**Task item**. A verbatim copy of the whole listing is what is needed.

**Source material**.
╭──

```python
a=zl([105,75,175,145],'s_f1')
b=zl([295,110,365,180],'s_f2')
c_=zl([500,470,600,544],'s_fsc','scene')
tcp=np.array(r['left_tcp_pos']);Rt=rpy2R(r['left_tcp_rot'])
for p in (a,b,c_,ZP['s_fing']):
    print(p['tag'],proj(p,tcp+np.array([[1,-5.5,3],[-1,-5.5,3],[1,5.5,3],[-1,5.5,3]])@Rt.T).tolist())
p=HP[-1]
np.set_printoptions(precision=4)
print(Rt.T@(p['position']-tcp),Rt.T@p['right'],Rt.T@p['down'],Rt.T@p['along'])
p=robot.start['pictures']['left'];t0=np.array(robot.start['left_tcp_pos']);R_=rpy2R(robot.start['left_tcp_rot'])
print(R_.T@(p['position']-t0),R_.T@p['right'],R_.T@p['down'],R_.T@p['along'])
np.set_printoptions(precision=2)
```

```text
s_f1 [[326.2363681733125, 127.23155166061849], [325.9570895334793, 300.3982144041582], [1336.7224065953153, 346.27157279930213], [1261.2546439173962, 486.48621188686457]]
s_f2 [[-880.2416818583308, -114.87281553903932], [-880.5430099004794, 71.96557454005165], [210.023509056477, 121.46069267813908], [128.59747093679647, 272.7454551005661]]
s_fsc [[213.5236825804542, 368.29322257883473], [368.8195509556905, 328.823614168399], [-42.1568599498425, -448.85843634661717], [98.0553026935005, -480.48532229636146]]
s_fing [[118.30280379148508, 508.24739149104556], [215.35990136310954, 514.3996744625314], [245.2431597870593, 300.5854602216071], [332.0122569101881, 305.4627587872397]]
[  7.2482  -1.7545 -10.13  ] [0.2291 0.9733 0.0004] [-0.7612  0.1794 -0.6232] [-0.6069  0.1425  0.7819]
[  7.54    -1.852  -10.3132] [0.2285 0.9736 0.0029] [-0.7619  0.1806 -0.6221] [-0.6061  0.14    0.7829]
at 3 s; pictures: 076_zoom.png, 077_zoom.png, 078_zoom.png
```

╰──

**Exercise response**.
```python
a=zl([105,75,175,145],'s_f1')
b=zl([295,110,365,180],'s_f2')
c_=zl([500,470,600,544],'s_fsc','scene')
tcp=np.array(r['left_tcp_pos']);Rt=rpy2R(r['left_tcp_rot'])
for p in (a,b,c_,ZP['s_fing']):
    print(p['tag'],proj(p,tcp+np.array([[1,-5.5,3],[-1,-5.5,3],[1,5.5,3],[-1,5.5,3]])@Rt.T).tolist())
p=HP[-1]
np.set_printoptions(precision=4)
print(Rt.T@(p['position']-tcp),Rt.T@p['right'],Rt.T@p['down'],Rt.T@p['along'])
p=robot.start['pictures']['left'];t0=np.array(robot.start['left_tcp_pos']);R_=rpy2R(robot.start['left_tcp_rot'])
print(R_.T@(p['position']-t0),R_.T@p['right'],R_.T@p['down'],R_.T@p['along'])
np.set_printoptions(precision=2)
```

```text
s_f1 [[326.2363681733125, 127.23155166061849], [325.9570895334793, 300.3982144041582], [1336.7224065953153, 346.27157279930213], [1261.2546439173962, 486.48621188686457]]
s_f2 [[-880.2416818583308, -114.87281553903932], [-880.5430099004794, 71.96557454005165], [210.023509056477, 121.46069267813908], [128.59747093679647, 272.7454551005661]]
s_fsc [[213.5236825804542, 368.29322257883473], [368.8195509556905, 328.823614168399], [-42.1568599498425, -448.85843634661717], [98.0553026935005, -480.48532229636146]]
s_fing [[118.30280379148508, 508.24739149104556], [215.35990136310954, 514.3996744625314], [245.2431597870593, 300.5854602216071], [332.0122569101881, 305.4627587872397]]
[  7.2482  -1.7545 -10.13  ] [0.2291 0.9733 0.0004] [-0.7612  0.1794 -0.6232] [-0.6069  0.1425  0.7819]
[  7.54    -1.852  -10.3132] [0.2285 0.9736 0.0029] [-0.7619  0.1806 -0.6221] [-0.6061  0.14    0.7829]
at 3 s; pictures: 076_zoom.png, 077_zoom.png, 078_zoom.png
```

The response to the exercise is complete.